Dom Tomás Balduíno, doutor da fé
Marcelo Barros
Nosso profeta
foi para o céu. Essa pode ter sido a reação espontânea de muitos irmãos e
irmãs, companheiros de caminho de Dom Tomás Balduíno que, ao longo da vida,
sentiram-se ajudados e estimulados por ele a seguir Jesus Cristo e a
testemunhar no mundo o projeto divino de justiça e paz. Principalmente os
índios e lavradores, povo da predileção do coração de Dom Tomás, podem hoje
sentir-se órfãos pela partida de alguém que a eles serviu desde a juventude até
o seu último suspiro aos quase 92 anos. Entretanto, tantos eles como nós que
convivemos mais profundamente, ao longo dos anos, com esse verdadeiro pastor da
Igreja, choramos a saudade de sua presença visível, mas nos consolamos por
tantos exemplos e ensinamentos que ele nos deixa como grande profeta de uma
Igreja renovada e renovadora a serviço de um mundo mais justo e de uma
humanidade mais irmã.
Tive a graça de
Deus de conviver com ele e, por um bom tempo, morar na mesma casa. Fui seu
amigo e assessor desde 1977 até agora, quando a sua partida nos separou. Ainda
há poucos dias, conversávamos sobre como apoiar a renovação da Igreja proposta
pelo papa Francisco e ajudar as Igrejas locais a assumi-la. Assim como Dom
Hélder Câmara, no Brasil, Dom Oscar Romero, em El Salvador e Dom Samuel Ruiz,
no sul do México, Dom Tomás soube revitalizar a missão do bispo como profeta da Palavra de Deus para o mundo. Para
os oprimidos do mundo, ele foi realmente, como escreveu o profeta João no
Apocalipse: “irmão e companheiro nas tribulações e no testemunho do reino” (Ap
1, 9).
Exatamente, por
essa sua compreensão da fé e do ministério episcopal, Dom Tomás tornou-se mesmo
para não crentes testemunha autorizada de Jesus, ilustre doutor da fé e de uma
espiritualidade libertadora. Ele nunca restringiu sua missão ao âmbito da
Igreja. Soube sempre ser uma presença de irmão e companheiro solidário com as
lutas sociais do povo, aliado incondicional dos lavradores e dos índios na sua
legítima e evangélica luta pela terra e por uma vida digna. Com 85 anos, Dom
Tomás participou comigo da delegação brasileira que se reuniu na Bolívia com
militantes sociais e intelectuais de todo o mundo para recordar a figura de Che
Guevara no 40º aniversário de sua morte em Valle Grande, Bolívia. Um ano depois,
viajamos juntos a Caracas, como observadores internacionais das eleições
presidenciais da Venezuela. E até o fim de sua vida, sua palavra profética foi
sempre de apoio claro ao caminho bolivariano que aquele povo irmão, com tanto
esforço e incompreensões, empreende. Sua voz forte e clara ressoou em todos os
continentes. A todos ele deixa um testemunho de coragem, confiança no futuro e
opção pela justiça e pela paz.
A tendência
natural é que as pessoas sejam mais abertas e livres quando jovens. À medida
que a idade vai chegando, se tornam menos livres e mais conservadoras. É
verdade que, hoje, em certos ambientes do clero e de algumas congregações, encontramos
jovens mais conservadores e preocupados com a lei do que a geração mais velha.

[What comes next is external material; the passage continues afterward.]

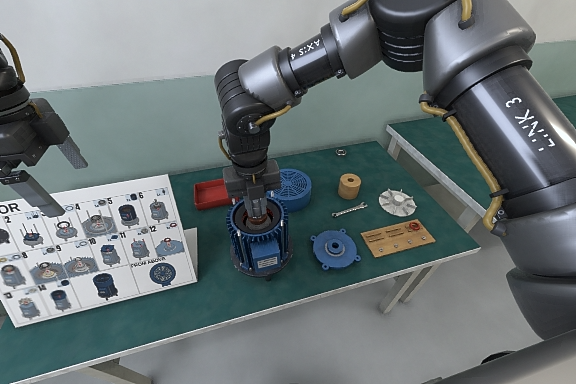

Mas, isso não é natural. Tem razões e explicações mais estratégicas e menos
espirituais. Não tem nada a ver com o que Deus fez acontecer na vida de
profetas como Dom Hélder Câmara e Dr. Alceu Amoroso Lima ou do papa bom João
XXIII que, quanto mais idosos, mais se abriram interiormente. Eles souberam
renovar-se permanentemente. Quanto mais idosos, mais se tornaram homens livres
e testemunhas da liberdade do Espírito. Dom Tomás percorreu esse processo
espiritual e humano. Nesse caminho, agora, do céu, ele nos convida, a prosseguir
e a aprofundar sempre a mística do reino de Deus e vivê-la no compromisso
social e político junto com os empobrecidos e pequeninos desse mundo. A essas
alturas, Tomás já ouviu de Jesus, seu mestre, a palavra esperada: “Muito bem,
servo bom e fiel, entra na alegria do teu Senhor” (Mt 25, 21). Dom Tomás,
doutor da fé e profeta desses tempos conturbados, rogai por nós.